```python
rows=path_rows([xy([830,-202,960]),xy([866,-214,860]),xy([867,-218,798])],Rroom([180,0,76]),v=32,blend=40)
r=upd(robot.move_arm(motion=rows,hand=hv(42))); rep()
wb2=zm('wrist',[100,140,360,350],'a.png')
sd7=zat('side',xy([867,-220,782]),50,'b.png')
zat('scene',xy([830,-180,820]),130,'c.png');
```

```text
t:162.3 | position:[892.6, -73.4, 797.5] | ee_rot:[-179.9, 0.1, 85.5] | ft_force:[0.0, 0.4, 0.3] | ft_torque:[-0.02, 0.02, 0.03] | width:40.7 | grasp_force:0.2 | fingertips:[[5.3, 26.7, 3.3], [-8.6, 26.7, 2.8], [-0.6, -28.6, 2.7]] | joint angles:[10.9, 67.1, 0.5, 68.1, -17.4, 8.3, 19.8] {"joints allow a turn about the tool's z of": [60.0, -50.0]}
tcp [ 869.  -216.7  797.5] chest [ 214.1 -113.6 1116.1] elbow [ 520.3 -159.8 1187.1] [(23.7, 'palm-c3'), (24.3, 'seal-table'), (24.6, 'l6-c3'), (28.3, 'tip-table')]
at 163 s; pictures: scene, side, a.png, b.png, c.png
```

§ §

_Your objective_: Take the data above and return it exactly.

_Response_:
```python
rows=path_rows([xy([830,-202,960]),xy([866,-214,860]),xy([867,-218,798])],Rroom([180,0,76]),v=32,blend=40)
r=upd(robot.move_arm(motion=rows,hand=hv(42))); rep()
wb2=zm('wrist',[100,140,360,350],'a.png')
sd7=zat('side',xy([867,-220,782]),50,'b.png')
zat('scene',xy([830,-180,820]),130,'c.png');
```

```text
t:162.3 | position:[892.6, -73.4, 797.5] | ee_rot:[-179.9, 0.1, 85.5] | ft_force:[0.0, 0.4, 0.3] | ft_torque:[-0.02, 0.02, 0.03] | width:40.7 | grasp_force:0.2 | fingertips:[[5.3, 26.7, 3.3], [-8.6, 26.7, 2.8], [-0.6, -28.6, 2.7]] | joint angles:[10.9, 67.1, 0.5, 68.1, -17.4, 8.3, 19.8] {"joints allow a turn about the tool's z of": [60.0, -50.0]}
tcp [ 869.  -216.7  797.5] chest [ 214.1 -113.6 1116.1] elbow [ 520.3 -159.8 1187.1] [(23.7, 'palm-c3'), (24.3, 'seal-table'), (24.6, 'l6-c3'), (28.3, 'tip-table')]
at 163 s; pictures: scene, side, a.png, b.png, c.png
```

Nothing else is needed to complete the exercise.